Embora Fito tenha todo esse profissionalismo longamente dissertado por Sabina (às vezes até pejorativamente), sua verve roquenrol (que permanece intacta) foi a responsável por ter ele alcançado o patamar em que hoje se encontra. Pois Fito é também isso, essa metralhadora giratória que não mede palavras no discurso tampouco nas letras de suas canções, algumas das quais beiram mesmo a bravata. Mas Fito sabe "endurecer sin perder la ternura". Quando fala de amor, é de um lirismo espantoso, derramado, mas ao mesmo tempo sublime. Embora não seja exatamente um poeta, já que, na maioria de suas canções, utiliza-se mais de linguagem oral que de elaboração poética. Contudo, chega a um resultado admirável quando acerta. Sim, porque Fito é, a exemplo novamente de Caetano, dado a irregularidades. Seus picos de altos e baixos são extremos.
2) 11 y 6 (Fito Páez)
Essa determinação de Fito pode ser a maior explicação por ele ser mais conhecido no Brasil (embora menos do que mereça) que Charly García, que, nas palavras de Sabina, é uma espécie de Beatles da Argentina. Mas tanto Charly quanto Fito (em menor instância), sem falar em inúmeros outros senhores artistas, como Andrés Calamaro, León Gieco, Luis Alberto Spinetta, entre tantos outros, são vítimas de um preconceito (além do linguístico, por supuesto) motivado em parte pela rivalidade futebolística entre Brasil e Argentina. Já tratei do assunto antes neste espaço, mas nunca é demais registrar a gratuidade do fato. Tenho amigos, inclusive do meio artístico, que não poupam animosidade em relação aos hermanos. E a recíproca não é verdadeira. Como os argentinos são, em geral, mais cultos que nós (talvez devesse dizer "mais educados"), conseguem separar as coisas com mais clareza. Minha parceira Marcela Viciano é exemplo disso. Claro que estupidez e preconceito (que são da mesma família) existem em todas as partes do mundo, mas, se houver uma pesquisa acerca do assunto, seguramente nós estaremos no topo da lista. Elementar, meus caros. A ignorância é jardim de enorme variedade de ervas daninhas.

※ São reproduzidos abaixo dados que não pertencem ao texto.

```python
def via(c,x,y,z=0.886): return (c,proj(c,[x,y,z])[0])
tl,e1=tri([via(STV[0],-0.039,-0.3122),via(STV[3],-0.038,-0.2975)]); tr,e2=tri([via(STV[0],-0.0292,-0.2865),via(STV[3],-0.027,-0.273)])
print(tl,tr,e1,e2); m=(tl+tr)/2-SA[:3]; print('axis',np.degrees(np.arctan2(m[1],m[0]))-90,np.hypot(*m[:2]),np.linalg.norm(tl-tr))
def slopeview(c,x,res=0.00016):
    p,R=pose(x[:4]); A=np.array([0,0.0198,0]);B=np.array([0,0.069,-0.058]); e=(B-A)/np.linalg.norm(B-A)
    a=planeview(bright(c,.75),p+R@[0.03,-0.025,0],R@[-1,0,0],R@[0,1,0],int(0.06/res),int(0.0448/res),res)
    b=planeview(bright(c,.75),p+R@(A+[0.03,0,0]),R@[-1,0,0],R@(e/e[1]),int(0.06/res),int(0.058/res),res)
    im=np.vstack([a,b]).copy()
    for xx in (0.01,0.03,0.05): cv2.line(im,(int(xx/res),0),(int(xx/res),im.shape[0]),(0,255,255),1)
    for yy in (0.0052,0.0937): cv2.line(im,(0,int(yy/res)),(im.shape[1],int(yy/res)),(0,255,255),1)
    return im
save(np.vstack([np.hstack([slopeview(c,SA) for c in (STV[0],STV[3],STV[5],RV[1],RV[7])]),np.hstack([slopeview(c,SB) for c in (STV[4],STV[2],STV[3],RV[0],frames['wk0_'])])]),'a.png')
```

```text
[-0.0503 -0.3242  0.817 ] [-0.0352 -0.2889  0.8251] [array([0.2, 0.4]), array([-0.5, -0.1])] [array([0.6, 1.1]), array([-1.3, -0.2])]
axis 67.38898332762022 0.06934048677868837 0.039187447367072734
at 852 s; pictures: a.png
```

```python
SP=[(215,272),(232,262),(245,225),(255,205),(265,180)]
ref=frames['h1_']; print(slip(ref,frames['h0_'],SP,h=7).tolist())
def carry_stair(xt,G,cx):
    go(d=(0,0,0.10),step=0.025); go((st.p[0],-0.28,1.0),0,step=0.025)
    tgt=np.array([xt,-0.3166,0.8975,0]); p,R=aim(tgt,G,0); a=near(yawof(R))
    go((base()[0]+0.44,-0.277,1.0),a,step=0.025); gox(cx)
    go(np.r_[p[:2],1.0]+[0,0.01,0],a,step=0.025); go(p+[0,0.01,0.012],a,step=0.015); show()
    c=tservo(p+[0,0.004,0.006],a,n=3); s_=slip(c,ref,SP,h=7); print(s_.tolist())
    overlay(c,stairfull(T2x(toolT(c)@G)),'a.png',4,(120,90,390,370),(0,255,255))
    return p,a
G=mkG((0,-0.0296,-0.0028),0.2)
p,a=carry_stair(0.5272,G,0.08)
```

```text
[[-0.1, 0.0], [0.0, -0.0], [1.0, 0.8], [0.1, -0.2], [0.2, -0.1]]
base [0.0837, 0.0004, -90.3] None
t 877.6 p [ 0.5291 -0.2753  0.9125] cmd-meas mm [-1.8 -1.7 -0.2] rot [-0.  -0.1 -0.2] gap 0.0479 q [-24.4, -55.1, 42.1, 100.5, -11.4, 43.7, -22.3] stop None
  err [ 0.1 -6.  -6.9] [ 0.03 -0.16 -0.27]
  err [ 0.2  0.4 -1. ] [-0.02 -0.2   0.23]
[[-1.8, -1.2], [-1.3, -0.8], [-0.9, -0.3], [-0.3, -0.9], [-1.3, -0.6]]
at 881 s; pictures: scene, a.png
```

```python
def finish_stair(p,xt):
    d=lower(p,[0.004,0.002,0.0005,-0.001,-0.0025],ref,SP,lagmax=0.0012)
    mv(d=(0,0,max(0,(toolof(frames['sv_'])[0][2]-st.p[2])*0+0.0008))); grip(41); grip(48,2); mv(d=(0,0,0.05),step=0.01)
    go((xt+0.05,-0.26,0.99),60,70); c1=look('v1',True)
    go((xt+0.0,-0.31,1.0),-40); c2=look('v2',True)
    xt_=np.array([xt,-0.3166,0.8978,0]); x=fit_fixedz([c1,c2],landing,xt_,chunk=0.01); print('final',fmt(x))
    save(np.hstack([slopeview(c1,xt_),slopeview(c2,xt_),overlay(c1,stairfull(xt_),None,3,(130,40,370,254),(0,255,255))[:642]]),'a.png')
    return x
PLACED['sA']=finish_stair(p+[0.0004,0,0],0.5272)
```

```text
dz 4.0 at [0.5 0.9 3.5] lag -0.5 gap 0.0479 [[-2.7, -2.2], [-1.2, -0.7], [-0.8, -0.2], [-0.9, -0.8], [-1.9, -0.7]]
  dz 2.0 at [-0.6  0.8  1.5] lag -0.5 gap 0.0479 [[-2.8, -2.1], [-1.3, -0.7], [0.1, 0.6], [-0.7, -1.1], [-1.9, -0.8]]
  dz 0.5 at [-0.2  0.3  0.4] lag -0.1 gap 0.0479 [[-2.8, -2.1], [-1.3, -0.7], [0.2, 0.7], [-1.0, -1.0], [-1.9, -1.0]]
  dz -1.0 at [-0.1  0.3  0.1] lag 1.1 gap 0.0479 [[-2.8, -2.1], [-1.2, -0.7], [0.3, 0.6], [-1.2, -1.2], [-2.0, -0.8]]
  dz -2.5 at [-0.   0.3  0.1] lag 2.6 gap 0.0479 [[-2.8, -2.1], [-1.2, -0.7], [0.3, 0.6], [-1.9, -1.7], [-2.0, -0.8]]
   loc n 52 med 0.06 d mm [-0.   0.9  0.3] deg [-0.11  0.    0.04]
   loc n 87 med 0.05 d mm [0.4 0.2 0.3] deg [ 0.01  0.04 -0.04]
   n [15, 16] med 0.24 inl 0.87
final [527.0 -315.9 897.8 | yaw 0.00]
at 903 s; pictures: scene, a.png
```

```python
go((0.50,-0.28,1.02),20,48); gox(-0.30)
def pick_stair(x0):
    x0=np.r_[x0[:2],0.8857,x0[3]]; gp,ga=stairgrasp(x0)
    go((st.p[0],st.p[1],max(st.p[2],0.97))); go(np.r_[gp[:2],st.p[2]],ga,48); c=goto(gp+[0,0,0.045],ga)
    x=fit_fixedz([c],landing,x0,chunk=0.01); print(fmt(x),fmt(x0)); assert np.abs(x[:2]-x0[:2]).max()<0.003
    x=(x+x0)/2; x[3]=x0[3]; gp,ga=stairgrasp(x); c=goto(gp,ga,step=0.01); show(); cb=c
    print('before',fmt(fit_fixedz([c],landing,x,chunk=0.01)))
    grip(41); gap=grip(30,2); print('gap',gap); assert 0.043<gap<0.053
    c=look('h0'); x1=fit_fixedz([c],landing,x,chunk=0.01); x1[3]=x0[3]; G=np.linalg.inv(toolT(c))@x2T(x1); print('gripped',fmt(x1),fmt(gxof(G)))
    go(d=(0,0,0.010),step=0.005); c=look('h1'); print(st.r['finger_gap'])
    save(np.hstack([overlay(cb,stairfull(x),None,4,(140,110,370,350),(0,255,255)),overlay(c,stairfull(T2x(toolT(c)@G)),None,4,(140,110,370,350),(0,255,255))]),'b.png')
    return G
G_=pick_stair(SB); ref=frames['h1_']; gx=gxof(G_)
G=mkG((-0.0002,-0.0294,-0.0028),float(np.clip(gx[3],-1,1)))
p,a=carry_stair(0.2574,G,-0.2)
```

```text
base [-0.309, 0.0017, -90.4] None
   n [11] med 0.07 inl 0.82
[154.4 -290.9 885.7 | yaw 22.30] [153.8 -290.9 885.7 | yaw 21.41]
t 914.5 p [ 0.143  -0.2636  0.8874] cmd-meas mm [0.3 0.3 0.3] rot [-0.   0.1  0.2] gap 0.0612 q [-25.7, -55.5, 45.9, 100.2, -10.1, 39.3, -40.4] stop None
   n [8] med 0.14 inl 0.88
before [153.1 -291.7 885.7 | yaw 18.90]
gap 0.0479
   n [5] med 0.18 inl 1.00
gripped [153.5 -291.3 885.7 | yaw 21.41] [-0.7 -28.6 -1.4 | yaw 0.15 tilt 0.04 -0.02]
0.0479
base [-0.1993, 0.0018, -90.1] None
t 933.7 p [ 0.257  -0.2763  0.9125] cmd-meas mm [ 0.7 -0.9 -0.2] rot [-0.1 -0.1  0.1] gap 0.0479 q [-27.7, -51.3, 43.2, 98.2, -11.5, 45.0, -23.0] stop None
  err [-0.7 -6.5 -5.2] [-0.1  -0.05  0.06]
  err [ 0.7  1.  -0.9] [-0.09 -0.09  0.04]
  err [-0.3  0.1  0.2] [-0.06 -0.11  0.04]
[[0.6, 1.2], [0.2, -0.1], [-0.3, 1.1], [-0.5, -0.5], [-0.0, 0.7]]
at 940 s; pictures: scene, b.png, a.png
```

Voltando a Fito, este teria, por sua vez, outra boa dúzia de críticas a disparar contra seu próprio país. A propósito, já o fez em não poucas canções. Por outro lado, ele adora o Brasil. Além de muitas colaborações (não confundir com parceria) com artistas como Caetano Veloso e Titãs, seu mais recente disco, o ótimo Confiá, foi em boa parte gravado no Brasil. Por falar em Confiá, este disco marca a volta da boa fase do Fito compositor. Nos últimos anos (tirante o No Sé si Es Baires o Madrid, gravado ao vivo em Madri com repertório antigo), seus discos de carreira vinham deixando a desejar. Mas neste, ele volta à velha forma.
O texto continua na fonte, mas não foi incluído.